Quale che possa essere l’interpretazione del giudice sulla nozione di convivenza, resta comunque che, un’ulteriore condizione che potrebbe darLe diritto a chiedere un eventuale revoca dell’assegnazione, potrebbe essere data dalla scelta delle Sue figlie di intraprendere fuori gli studi, così recidendo il legame con la casa familiare. Naturalmente una simile situazione andrà valutata nel caso concreto, nel senso che in presenza di una istanza di revoca dell’assegnazione il giudice dovrà tenere anche conto delle condizioni di vita del figlio divenuto maggiorenne, dei motivi dell’allontanamento dalla casa familiare, della distanza fra il luogo in cui essa si trova e quello dell’eventuale trasferimento, dei periodi effettivi di permanenza nella casa insieme al genitore assegnatario.
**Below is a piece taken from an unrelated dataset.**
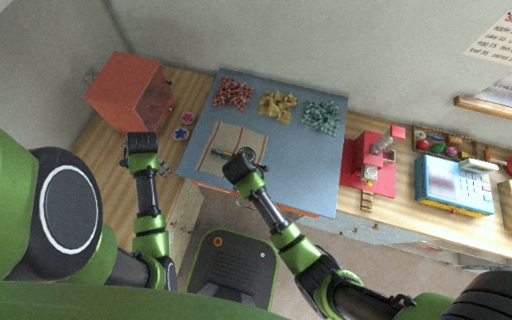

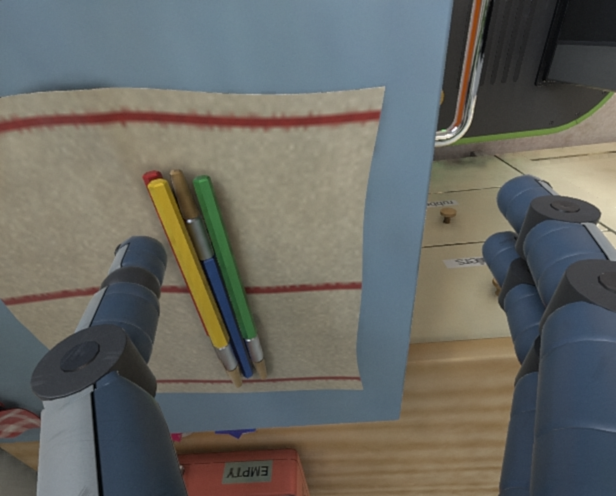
Quanto alla possibilità di esigere il pagamento di un affitto da parte della Sua ex, si tratta di un genere di condizione che non spetta stabilire al giudice in sede di modifica delle condizioni del divorzio; nel senso che questi potrebbe solo accertare il venir meno dei presupposti per l’assegnazione dell’immobile e disporne la revoca, ma non potrebbe disciplinare diverse questioni economiche tra voi ex coniugi, salvo che detto importo non venga configurato come una forma di mantenimento da parte di Sua moglie in Suo favore.

Ciò non toglie che una simile condizione potrebbe essere pienamente concordata da voi ex coniugi nell’ambito di un accordo in tal senso; accordo che potrebbe senz’altro essere omologato dal Tribunale o raggiunto in sede di negoziazione assistita.
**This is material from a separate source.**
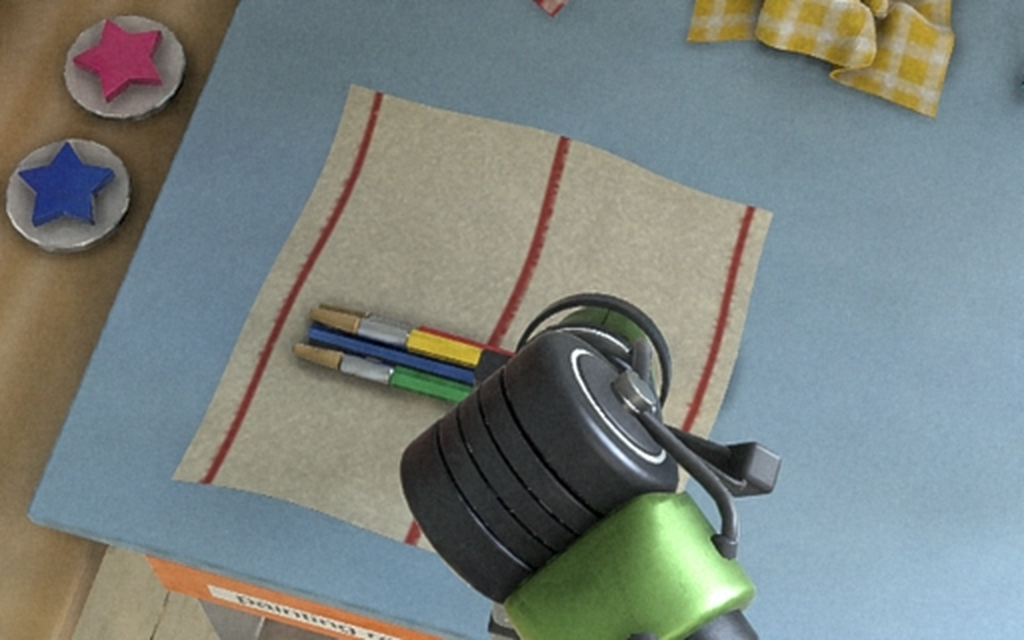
Ciò detto, partendo dalla riferita circostanza che le figlie ora vivono 15 giorni al mese con Lei e 15 con la madre, mi preme fare un’ultima, assolutamente personale considerazione.

La situazione da Lei descritta sposa pienamente quello che è ha voluto essere lo spirito della legge sull’affido condiviso [9] che intendeva realizzare una piena ed effettiva bigenitorialità al punto che [10]:

– non dovrebbe esistere, (come di fatto nella legge non esiste ,se non per mera invenzione giuridica), un genitore collocatario dei figli, in quanto questi dovrebbero trascorrere pari tempo con l’uno e con l’altro dei genitori;

– non dovrebbe essere quindi assegnata a quest’ultimo la casa coniugale (in quanto l’assegnazione è una conseguenza della collocazione prevalente o dell’affido esclusivo dei figli) ma l’assegnazione dovrebbe seguire il titolo di proprietà;

– non dovrebbe essere previsto un assegno di mantenimento in favore della prole da parte del genitore non collocatario, in quanto ciascuno dovrebbe provvedere alle esigenze dei figli per il tempo che trascorre con loro (come di fatto è stato disposto nel Suo caso).
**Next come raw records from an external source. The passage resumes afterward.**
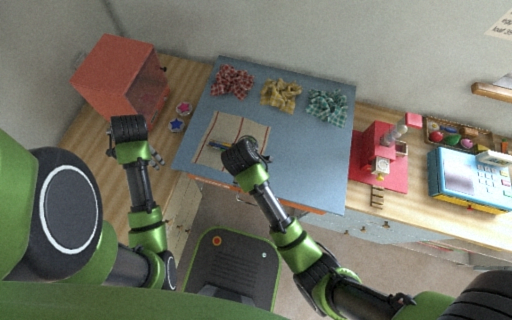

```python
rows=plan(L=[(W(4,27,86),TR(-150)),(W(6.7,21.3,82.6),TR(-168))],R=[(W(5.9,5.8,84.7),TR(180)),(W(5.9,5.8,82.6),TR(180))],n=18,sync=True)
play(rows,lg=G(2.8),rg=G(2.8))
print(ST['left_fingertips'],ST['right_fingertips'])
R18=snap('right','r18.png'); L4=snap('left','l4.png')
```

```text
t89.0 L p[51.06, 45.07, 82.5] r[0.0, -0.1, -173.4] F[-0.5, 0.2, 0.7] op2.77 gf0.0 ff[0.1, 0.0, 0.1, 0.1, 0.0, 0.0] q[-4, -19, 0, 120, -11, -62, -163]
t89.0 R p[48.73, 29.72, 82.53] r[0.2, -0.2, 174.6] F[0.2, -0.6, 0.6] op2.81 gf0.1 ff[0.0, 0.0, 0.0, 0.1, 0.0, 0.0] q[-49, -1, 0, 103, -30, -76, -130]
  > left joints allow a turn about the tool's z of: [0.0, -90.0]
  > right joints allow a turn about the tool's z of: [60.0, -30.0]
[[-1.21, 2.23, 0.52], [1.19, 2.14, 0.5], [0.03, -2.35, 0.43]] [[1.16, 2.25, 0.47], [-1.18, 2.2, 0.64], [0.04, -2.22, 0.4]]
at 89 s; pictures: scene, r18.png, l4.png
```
In tal senso, poco chiara appare, in questo contesto di collocamento alternato delle ragazze (ormai giovani donne), l’assegnazione della casa di Sua esclusiva proprietà alla Sua ex (salvo che non sia stato frutto di accordo tra voi coniugi in sede di divorzio), essendo comunque quest’ultima economicamente autonoma e, al contempo, comproprietaria di altro immobile con la di lei madre.

Ritengo, tuttavia, che nella Sua situazione (nella quale Lei e la signora avete mostrato la capacità di realizzare un affido condiviso “quasi pieno”) sia senz’altro possibile, già prima del verificarsi della condizione di autosufficienza delle Sue figlie (che potrebbe richiedere ancora molti anni), un accordo tra Lei e la signora (di modifica delle condizioni del divorzio) che possa permetterLe di tornare nel godimento del bene o quanto meno ottenere – ove la Sua ex preferisca restare a vivere comunque nella casa familiare – un contributo economico che La allevi nel pagamento delle restanti rate del mutuo.

note

[1] Art.337 sexies comma 1 cod. civ.

[2] Cfr. Cass. sent. n. 1198/06, n. 6861/10 e n. 12977/12.

[3] Cass. sent. n. 9079 del 20.04.11.

[4] Cass. sent. n.. 1783 dell’8.02.12.

[5] C. App. Venezia, decreto 6.3.13.

[6] Cass. sent. n. 4555 del 22.03. 2012.

[7] Cass. sent. n. 5857/02.

[8] Cass., sent. n. n. 11320/05.

[9] L. 54/2006.

[10] Come più volte ribadito dal prof. Marino Maglietta, ideatore dell’’affidamento condiviso dei figli ed estensore dei testi base considerati nelle varie legislature, che hanno condotto alla legge 54/2006.